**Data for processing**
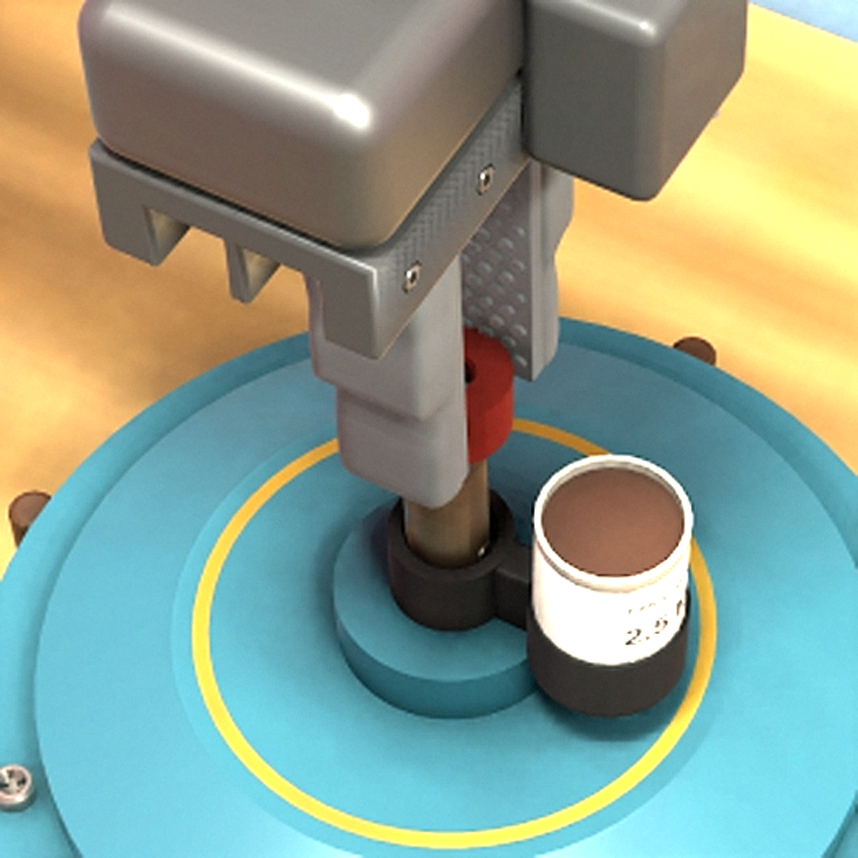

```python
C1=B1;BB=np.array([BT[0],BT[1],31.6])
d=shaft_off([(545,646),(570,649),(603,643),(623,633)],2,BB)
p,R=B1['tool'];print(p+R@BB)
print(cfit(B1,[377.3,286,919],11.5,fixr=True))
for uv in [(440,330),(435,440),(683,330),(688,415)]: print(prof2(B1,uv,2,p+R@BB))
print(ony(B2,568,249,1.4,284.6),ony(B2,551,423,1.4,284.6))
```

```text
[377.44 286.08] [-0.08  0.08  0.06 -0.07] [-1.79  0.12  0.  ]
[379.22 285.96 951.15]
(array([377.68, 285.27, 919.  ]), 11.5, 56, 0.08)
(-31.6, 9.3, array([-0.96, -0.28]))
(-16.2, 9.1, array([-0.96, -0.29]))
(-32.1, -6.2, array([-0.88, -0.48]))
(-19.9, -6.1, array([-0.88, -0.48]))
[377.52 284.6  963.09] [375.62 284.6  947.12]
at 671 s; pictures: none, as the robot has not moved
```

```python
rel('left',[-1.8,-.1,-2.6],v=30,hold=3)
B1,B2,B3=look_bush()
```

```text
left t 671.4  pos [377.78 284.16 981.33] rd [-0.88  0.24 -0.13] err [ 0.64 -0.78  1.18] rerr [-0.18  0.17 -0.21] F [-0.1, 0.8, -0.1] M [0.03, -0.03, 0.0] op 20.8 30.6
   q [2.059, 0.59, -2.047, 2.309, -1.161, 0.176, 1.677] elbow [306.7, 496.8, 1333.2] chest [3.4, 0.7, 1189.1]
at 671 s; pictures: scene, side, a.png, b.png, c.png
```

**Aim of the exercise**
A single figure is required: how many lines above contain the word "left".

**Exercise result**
2